Recently, American Family Insurance filed a lawsuit in the federal district court of Oregon seeking a declaration from the court that it has no duty to extend to a defense to co-defendants Boones Ferry Berry Farms, LLC and its principals the Snegirevs (together the “Insureds”). American Family sold the Insureds a farm/ranch policy in which it agreed to provide the Insureds “a defense against liability for pay damages because of ‘property damage’ caused by a covered ‘occurrence.”  The policy excludes coverage for “‘property damage’ expected by, directed by, or intended by any ‘insured.’” I expect your eyes are glazing over so I’ll cease quoting language from the insurance policy!

The gist of the federal lawsuit is that American Family contends the claims against the insureds in the underlying state-court lawsuit do not give rise to a duty to defend or indemnify the insureds.

Oregon retailer sued for damages allegedly caused by exploding vape pen

As I noted, Jonathan also wrote about the importance of product liability insurance. (See here). He described is as a non-negotiable priority. A recent lawsuit filed in Oregon state court demonstrates why.

The plaintiff alleges personal injury resulting from a vaping device exploding while touching his mouth, causing part of the device to shoot through his teeth and into his face. The plaintiff alleges he bought this device from an OLCC retailer based in Bend, which device was manufactured by Korean company. The plaintiff sued both the Oregon-based retailer and the Korean company. The plaintiff alleges claims for strict liability, negligence, breach of the implied warranty of fitness for a particular purpose and breach of the implied warranty of merchantability and seeks $1 million in economic and non-economic damages.

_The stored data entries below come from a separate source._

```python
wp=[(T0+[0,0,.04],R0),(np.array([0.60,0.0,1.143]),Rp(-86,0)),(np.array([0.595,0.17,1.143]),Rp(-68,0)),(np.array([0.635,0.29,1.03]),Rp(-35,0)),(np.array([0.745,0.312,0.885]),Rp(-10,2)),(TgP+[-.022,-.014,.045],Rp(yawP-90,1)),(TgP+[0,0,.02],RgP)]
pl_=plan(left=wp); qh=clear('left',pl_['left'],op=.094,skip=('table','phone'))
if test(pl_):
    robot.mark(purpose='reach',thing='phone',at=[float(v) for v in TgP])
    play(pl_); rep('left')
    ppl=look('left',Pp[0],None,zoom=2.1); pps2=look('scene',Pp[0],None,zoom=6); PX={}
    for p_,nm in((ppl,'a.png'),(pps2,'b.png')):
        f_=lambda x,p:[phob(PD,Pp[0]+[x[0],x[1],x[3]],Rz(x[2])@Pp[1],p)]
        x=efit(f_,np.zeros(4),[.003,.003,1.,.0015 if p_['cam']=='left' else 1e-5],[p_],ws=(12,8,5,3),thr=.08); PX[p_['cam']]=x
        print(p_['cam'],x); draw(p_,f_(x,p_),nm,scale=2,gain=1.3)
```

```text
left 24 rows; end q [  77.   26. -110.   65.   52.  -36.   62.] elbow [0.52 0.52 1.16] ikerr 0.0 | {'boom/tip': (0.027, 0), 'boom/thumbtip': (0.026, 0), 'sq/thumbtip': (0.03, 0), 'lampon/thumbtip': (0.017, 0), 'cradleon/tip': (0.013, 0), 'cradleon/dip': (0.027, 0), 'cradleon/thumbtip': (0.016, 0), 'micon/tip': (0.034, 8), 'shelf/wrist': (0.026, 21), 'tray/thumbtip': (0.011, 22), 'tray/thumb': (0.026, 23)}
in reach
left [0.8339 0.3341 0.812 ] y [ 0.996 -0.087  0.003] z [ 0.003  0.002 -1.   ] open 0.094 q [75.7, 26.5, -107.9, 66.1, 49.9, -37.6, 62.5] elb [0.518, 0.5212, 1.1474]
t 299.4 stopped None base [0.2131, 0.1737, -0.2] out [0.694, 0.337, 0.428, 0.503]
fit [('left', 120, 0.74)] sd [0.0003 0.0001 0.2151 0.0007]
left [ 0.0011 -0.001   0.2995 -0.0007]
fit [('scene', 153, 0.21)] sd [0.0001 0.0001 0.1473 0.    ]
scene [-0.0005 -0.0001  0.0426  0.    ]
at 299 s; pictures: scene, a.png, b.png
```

For those thinking this lawsuit arises from the recent ban on flavored vape products, it does not. The events at issue occurred in October 2017 but the lawsuit was not filed until October 2019. Questions for the Oregon retailer include: Do you have product liability insurance? Did you have coverage during the applicable period (occurrence v. claims-made)? When, if at all, did you tender the claim to your insurer?

What ought you do?

First—have insurance.

Second—at the outset of any business dispute consider whether the loss may potentially be covered by insurance. This is not usually an enjoyable experience, as Jonathan pointed out, given the labyrinth of policy language, endorsements, exclusions, and exceptions to exclusions. As someone who has represented numerous insureds in disputes with their commercial general liability and other policies, my advice is to tender any potentially covered claim to your insurer ASAP. And I mean do it immediately after the loss or as soon as you become aware of the potential of a claim so that your insurer cannot argue you did not timely tender the claim. Your policy will spell out the how and when of tendering.

Third—review the insurers coverage position with a coverage attorney if the insurers denial or reservation seems at all tenuous. After you tender a potential claim, the insurer will provide its own coverage analysis and either accept coverage, decline coverage, or accept coverage subject to a reservation of rights. The insured then has the option of disputing the insurer’s coverage analysis and this is where a careful reading of your policy is just the first step. Determining whether to challenge an insurer’s coverage position requires insureds to evaluate policy language in light of general insurance law principles of the insureds jurisdiction as well as relevant case law interpreting terms within different kinds of policies. Insureds should remember that the duty to defend is broader than the duty to indemnify and that ambiguities in policies are resolved in favor of the insured. Nonetheless, insurers often find reasons to decline coverage and your coverage attorney may help you gain leverage and reach an agreement with your insurer regarding defense and/or indemnity.

Fourth—consider commencing a declaratory judgment action. The purpose of the action is to have the court “declare” whether or not the facts alleged in a complaint give rise to a duty to defend and/or whether or not the insurer must indemnify its insured’s loss. This is usually a last resort but it may be necessary in some circumstances.